O país estremeceu quando todos se aperceberam que as reservas cambiais haviam desaparecido. O impacto da realidade foi demasiado forte. Afinal, o país quase nada possui além das riquezas em potência e da dignidade. A política monetária, o desempenho dos bancos comerciais e o papel do banco central nunca tinham sido tão questionados. Quem tinha poupanças em divisas perdeu tecnicamente o acesso a elas. As regras para o levantamento de valores em moeda estrangeira fizeram correr incríveis rios de tinta nos últimos anos. Na prática, as contas foram bloqueadas. Os angolanos aperceberam-se também que alguns dos maiores empresários nacionais investiram muito mais lá fora do que dentro do território nacional.

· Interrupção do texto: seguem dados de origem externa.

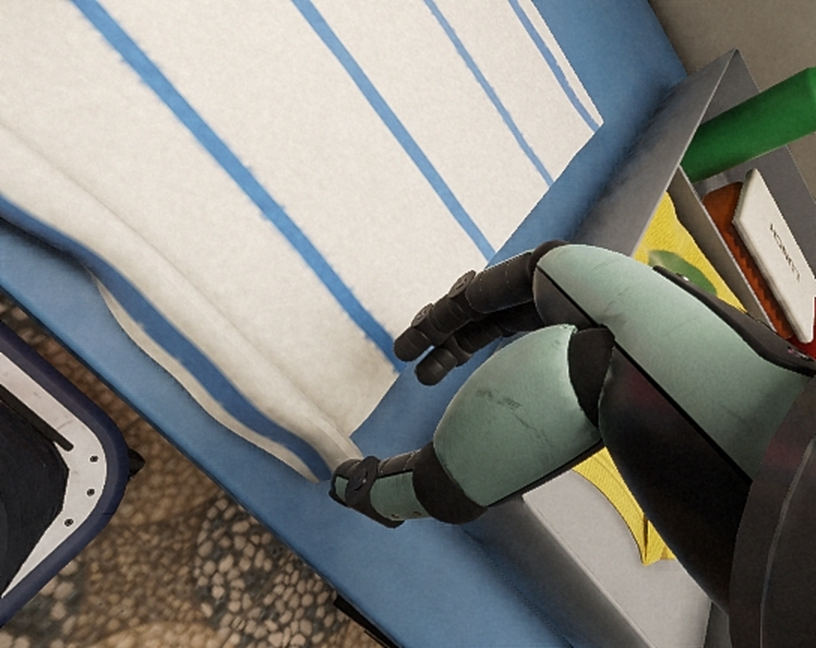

Assistimos incrédulos a denúncias de descaminhos de dinheiros públicos. Através da comunicação social vieram à superfície casos escabrosos de corrupção. Das investigações resultou a apreensão de algumas dezenas de milhões de dólares em países onde se leva a sério a questão da proveniência duvidosa de capitais. Os protestos foram recebidos com a arrogância e o silêncio habituais por parte de quem se colocou acima dos seus concidadãos. Enquanto isso, os donos da situação continuaram a amealharam milhões, usando bastas vezes e de forma indevida capital humano público para fechar negócios pessoais. E a maioria da população empobreceu. Hoje já nem se cogita falar em crise, mas sim em nova realidade.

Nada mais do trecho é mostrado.